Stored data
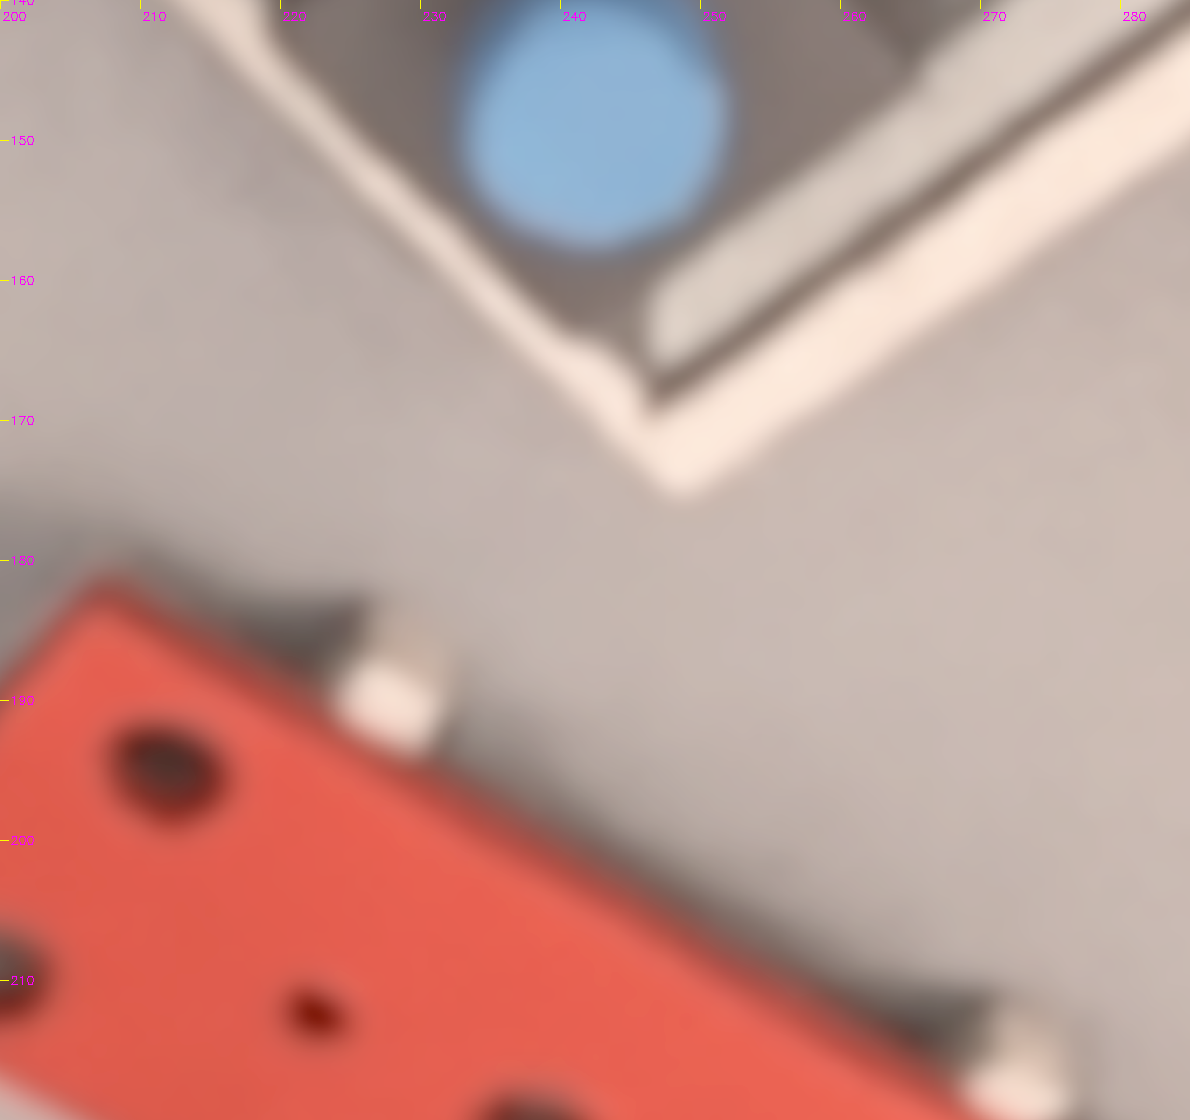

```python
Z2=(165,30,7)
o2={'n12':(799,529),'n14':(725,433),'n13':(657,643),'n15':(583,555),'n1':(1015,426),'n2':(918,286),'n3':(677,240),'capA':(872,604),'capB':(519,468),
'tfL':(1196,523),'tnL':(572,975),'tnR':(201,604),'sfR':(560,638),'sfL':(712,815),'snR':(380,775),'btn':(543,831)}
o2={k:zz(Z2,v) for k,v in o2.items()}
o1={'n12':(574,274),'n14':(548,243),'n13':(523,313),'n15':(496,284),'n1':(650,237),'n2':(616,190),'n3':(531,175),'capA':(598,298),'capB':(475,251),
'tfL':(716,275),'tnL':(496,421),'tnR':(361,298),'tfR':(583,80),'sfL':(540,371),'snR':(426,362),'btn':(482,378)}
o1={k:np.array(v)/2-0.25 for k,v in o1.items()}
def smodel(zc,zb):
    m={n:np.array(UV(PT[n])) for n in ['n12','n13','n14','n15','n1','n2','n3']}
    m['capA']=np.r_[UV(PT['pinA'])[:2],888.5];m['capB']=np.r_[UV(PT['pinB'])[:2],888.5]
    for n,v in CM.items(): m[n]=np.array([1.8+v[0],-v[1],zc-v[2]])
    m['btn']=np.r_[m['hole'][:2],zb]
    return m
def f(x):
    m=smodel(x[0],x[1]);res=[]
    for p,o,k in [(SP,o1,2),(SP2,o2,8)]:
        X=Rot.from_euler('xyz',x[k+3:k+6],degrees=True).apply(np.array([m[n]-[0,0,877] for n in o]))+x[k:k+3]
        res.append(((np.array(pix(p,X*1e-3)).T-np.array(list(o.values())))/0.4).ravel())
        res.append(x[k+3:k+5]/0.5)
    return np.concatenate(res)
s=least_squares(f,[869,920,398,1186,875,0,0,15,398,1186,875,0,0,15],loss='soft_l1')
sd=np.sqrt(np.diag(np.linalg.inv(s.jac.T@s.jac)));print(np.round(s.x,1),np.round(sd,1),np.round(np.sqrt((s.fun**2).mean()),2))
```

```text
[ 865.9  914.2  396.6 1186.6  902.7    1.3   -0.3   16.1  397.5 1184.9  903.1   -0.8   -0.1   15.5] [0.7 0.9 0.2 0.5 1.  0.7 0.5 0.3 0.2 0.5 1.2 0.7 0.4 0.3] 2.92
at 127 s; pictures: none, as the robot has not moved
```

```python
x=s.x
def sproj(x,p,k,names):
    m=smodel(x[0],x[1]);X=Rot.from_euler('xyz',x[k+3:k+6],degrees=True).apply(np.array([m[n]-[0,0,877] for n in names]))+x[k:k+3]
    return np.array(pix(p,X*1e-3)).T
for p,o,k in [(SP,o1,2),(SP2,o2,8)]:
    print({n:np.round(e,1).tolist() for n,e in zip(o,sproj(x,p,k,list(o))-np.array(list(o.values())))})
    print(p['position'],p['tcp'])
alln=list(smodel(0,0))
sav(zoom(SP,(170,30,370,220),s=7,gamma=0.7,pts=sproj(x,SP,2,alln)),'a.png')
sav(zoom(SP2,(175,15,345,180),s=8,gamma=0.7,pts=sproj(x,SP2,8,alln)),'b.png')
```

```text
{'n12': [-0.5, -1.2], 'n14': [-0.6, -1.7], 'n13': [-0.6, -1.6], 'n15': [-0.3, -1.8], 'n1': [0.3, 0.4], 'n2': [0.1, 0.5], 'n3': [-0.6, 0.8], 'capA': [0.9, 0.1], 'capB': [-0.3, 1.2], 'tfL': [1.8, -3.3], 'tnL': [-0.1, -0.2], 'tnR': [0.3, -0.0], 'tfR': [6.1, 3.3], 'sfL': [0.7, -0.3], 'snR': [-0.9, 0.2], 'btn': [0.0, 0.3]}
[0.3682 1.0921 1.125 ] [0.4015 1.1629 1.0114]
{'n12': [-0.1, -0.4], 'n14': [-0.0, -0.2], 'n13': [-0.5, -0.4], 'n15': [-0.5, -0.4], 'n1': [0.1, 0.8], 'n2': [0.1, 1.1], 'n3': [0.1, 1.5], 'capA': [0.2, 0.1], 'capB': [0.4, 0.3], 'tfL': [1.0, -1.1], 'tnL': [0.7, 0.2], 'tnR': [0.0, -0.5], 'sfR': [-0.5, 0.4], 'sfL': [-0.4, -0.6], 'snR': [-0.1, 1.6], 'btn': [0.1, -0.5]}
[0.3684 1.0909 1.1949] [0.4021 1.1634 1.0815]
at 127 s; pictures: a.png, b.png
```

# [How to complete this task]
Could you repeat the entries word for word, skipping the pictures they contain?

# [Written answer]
```python
Z2=(165,30,7)
o2={'n12':(799,529),'n14':(725,433),'n13':(657,643),'n15':(583,555),'n1':(1015,426),'n2':(918,286),'n3':(677,240),'capA':(872,604),'capB':(519,468),
'tfL':(1196,523),'tnL':(572,975),'tnR':(201,604),'sfR':(560,638),'sfL':(712,815),'snR':(380,775),'btn':(543,831)}
o2={k:zz(Z2,v) for k,v in o2.items()}
o1={'n12':(574,274),'n14':(548,243),'n13':(523,313),'n15':(496,284),'n1':(650,237),'n2':(616,190),'n3':(531,175),'capA':(598,298),'capB':(475,251),
'tfL':(716,275),'tnL':(496,421),'tnR':(361,298),'tfR':(583,80),'sfL':(540,371),'snR':(426,362),'btn':(482,378)}
o1={k:np.array(v)/2-0.25 for k,v in o1.items()}
def smodel(zc,zb):
    m={n:np.array(UV(PT[n])) for n in ['n12','n13','n14','n15','n1','n2','n3']}
    m['capA']=np.r_[UV(PT['pinA'])[:2],888.5];m['capB']=np.r_[UV(PT['pinB'])[:2],888.5]
    for n,v in CM.items(): m[n]=np.array([1.8+v[0],-v[1],zc-v[2]])
    m['btn']=np.r_[m['hole'][:2],zb]
    return m
def f(x):
    m=smodel(x[0],x[1]);res=[]
    for p,o,k in [(SP,o1,2),(SP2,o2,8)]:
        X=Rot.from_euler('xyz',x[k+3:k+6],degrees=True).apply(np.array([m[n]-[0,0,877] for n in o]))+x[k:k+3]
        res.append(((np.array(pix(p,X*1e-3)).T-np.array(list(o.values())))/0.4).ravel())
        res.append(x[k+3:k+5]/0.5)
    return np.concatenate(res)
s=least_squares(f,[869,920,398,1186,875,0,0,15,398,1186,875,0,0,15],loss='soft_l1')
sd=np.sqrt(np.diag(np.linalg.inv(s.jac.T@s.jac)));print(np.round(s.x,1),np.round(sd,1),np.round(np.sqrt((s.fun**2).mean()),2))
```

```text
[ 865.9  914.2  396.6 1186.6  902.7    1.3   -0.3   16.1  397.5 1184.9  903.1   -0.8   -0.1   15.5] [0.7 0.9 0.2 0.5 1.  0.7 0.5 0.3 0.2 0.5 1.2 0.7 0.4 0.3] 2.92
at 127 s; pictures: none, as the robot has not moved
```

```python
x=s.x
def sproj(x,p,k,names):
    m=smodel(x[0],x[1]);X=Rot.from_euler('xyz',x[k+3:k+6],degrees=True).apply(np.array([m[n]-[0,0,877] for n in names]))+x[k:k+3]
    return np.array(pix(p,X*1e-3)).T
for p,o,k in [(SP,o1,2),(SP2,o2,8)]:
    print({n:np.round(e,1).tolist() for n,e in zip(o,sproj(x,p,k,list(o))-np.array(list(o.values())))})
    print(p['position'],p['tcp'])
alln=list(smodel(0,0))
sav(zoom(SP,(170,30,370,220),s=7,gamma=0.7,pts=sproj(x,SP,2,alln)),'a.png')
sav(zoom(SP2,(175,15,345,180),s=8,gamma=0.7,pts=sproj(x,SP2,8,alln)),'b.png')
```

```text
{'n12': [-0.5, -1.2], 'n14': [-0.6, -1.7], 'n13': [-0.6, -1.6], 'n15': [-0.3, -1.8], 'n1': [0.3, 0.4], 'n2': [0.1, 0.5], 'n3': [-0.6, 0.8], 'capA': [0.9, 0.1], 'capB': [-0.3, 1.2], 'tfL': [1.8, -3.3], 'tnL': [-0.1, -0.2], 'tnR': [0.3, -0.0], 'tfR': [6.1, 3.3], 'sfL': [0.7, -0.3], 'snR': [-0.9, 0.2], 'btn': [0.0, 0.3]}
[0.3682 1.0921 1.125 ] [0.4015 1.1629 1.0114]
{'n12': [-0.1, -0.4], 'n14': [-0.0, -0.2], 'n13': [-0.5, -0.4], 'n15': [-0.5, -0.4], 'n1': [0.1, 0.8], 'n2': [0.1, 1.1], 'n3': [0.1, 1.5], 'capA': [0.2, 0.1], 'capB': [0.4, 0.3], 'tfL': [1.0, -1.1], 'tnL': [0.7, 0.2], 'tnR': [0.0, -0.5], 'sfR': [-0.5, 0.4], 'sfL': [-0.4, -0.6], 'snR': [-0.1, 1.6], 'btn': [0.1, -0.5]}
[0.3684 1.0909 1.1949] [0.4021 1.1634 1.0815]
at 127 s; pictures: a.png, b.png
```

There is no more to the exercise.